You will require a Gemini API Key on Google AI Studio, which usually is very generous to developers.
File: ask_llm.py
import asyncio
from google import genai
from toolbox_core import ToolboxClient
# Replace with your free API Key from AI Studio
API_KEY = "YOUR_GOOGLE_API_KEY"
async def main():
async with ToolboxClient("http://127.0.0.1:5000") as toolbox:
# 1. Get the tools we defined earlier
tools = await toolbox.load_toolset("coffee-tools")
# 2. Set up the LLM
client = genai.Client(api_key=API_KEY)
# 3. Ask the question
prompt = (
"I have $4.00. Can I afford an Espresso? "
"Look at the menu tool to check."
)
print("--- LLM is checking the database file... ---")
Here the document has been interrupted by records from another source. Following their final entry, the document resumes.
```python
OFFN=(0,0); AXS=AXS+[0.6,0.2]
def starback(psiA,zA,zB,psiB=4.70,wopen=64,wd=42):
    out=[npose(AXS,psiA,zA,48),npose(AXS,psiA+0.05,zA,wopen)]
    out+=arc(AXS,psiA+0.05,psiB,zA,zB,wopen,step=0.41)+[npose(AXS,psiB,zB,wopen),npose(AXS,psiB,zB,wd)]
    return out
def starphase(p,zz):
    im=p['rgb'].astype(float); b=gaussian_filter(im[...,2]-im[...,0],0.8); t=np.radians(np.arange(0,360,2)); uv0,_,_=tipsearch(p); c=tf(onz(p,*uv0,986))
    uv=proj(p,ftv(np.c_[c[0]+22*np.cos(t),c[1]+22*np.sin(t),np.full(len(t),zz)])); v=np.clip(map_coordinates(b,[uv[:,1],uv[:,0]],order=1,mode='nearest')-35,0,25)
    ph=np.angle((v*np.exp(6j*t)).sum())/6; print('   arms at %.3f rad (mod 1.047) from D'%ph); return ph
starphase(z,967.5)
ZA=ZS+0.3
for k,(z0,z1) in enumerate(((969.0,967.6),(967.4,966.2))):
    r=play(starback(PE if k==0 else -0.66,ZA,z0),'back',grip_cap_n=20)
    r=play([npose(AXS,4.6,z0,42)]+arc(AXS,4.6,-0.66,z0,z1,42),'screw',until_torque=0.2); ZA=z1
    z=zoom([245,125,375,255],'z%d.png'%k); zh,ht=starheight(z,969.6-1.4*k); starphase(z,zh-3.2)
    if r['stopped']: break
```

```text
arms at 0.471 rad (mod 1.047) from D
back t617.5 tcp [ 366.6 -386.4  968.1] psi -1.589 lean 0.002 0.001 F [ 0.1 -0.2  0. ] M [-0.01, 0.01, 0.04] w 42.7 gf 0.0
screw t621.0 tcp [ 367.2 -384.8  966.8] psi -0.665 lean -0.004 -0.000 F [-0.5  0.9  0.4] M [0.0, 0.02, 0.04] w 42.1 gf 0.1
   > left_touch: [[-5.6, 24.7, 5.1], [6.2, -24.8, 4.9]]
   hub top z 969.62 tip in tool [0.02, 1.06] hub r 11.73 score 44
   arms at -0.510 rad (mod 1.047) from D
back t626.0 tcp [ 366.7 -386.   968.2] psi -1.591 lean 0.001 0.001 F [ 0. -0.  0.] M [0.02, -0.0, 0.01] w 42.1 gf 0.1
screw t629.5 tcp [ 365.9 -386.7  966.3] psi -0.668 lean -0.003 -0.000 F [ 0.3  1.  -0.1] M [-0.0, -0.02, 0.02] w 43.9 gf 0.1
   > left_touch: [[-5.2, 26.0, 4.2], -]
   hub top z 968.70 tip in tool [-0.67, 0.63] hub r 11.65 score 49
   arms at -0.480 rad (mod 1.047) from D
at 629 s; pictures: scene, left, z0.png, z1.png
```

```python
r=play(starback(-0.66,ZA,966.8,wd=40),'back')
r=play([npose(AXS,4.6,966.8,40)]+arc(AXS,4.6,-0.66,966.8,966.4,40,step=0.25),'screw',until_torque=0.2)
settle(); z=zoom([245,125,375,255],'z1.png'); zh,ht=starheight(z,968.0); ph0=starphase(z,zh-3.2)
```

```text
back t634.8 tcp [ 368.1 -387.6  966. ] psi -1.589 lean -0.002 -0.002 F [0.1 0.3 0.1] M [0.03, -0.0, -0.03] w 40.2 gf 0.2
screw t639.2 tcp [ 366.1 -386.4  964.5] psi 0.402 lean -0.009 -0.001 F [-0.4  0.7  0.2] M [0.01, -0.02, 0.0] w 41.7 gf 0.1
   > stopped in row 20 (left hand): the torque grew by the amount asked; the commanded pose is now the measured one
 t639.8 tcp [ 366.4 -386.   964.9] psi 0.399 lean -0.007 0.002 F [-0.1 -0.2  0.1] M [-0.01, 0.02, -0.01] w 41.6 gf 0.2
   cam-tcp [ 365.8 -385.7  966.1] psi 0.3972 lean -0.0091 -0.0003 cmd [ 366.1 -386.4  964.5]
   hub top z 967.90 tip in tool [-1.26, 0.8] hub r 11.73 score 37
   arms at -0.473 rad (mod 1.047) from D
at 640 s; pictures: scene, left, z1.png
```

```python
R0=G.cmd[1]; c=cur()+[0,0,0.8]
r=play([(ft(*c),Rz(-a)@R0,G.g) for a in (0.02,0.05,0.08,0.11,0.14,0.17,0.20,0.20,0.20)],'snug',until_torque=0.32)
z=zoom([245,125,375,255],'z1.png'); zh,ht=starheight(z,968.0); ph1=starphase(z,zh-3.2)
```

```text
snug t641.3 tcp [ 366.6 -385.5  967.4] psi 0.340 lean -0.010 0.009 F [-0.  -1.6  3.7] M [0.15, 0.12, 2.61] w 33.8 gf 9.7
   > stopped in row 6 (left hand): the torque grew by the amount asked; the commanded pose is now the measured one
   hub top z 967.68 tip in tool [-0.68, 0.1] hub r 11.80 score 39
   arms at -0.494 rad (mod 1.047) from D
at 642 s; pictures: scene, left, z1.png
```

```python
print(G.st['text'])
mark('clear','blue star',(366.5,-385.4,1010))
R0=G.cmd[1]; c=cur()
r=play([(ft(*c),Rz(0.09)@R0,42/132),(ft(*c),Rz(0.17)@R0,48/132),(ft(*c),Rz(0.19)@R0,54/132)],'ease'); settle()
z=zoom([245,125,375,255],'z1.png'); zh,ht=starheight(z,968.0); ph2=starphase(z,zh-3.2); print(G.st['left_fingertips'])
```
response = client.models.generate_content(
model="gemini-2.5-flash",
contents=prompt,
config={"tools": tools},
)
print("\nANSWER:")
print(response.text)
if __name__ == "__main__":
asyncio.run(main())
Explaining the Code:
toolbox.load_toolset("coffee-tools") fetches the tool definitions (name, description, parameters) from the running server. generate_content_async, we send both the prompt and the tool definitions to the Gemini model. The model will then make a smart decision on whether or not it should employ a tool to respond to the question. Open a second terminal and run the client script:
python ask_llm.py
The question and description of the querymenu tool will be analyzed with the help of the LLM. It will establish that it requires checking the price of an “Espresso.” Gemini API, in turn, will automatize the following steps:
SELECT * FROM menu WHERE item=Espresso. Output:

MCPToolkit of Databases offers an elegant and secure format of the critical task of the integration of the LLCM-database. You have now learned how its straightforward YAML-based configuration, server-based design and compliance with the Model Context Protocol make AI and structured data a formidable bridge. With this approach, you can create complex applications in which an open-source AI model can be safely and effectively used to process your own data to give smart responses.
A. It is an open-source server that connects Large Language Models (LLMs) to databases using a standard protocol, allowing AI agents to securely query and interact with structured data.
A. MCP is an open standard and a common model of how AI models should interact with external systems and tools, including databases and APIs.
A. In our example, the SQL was predefined in the tools.yaml file for security and predictability. More sophisticated configurations may be used to allow the LLM to produce SQL, yet the approach offers more control.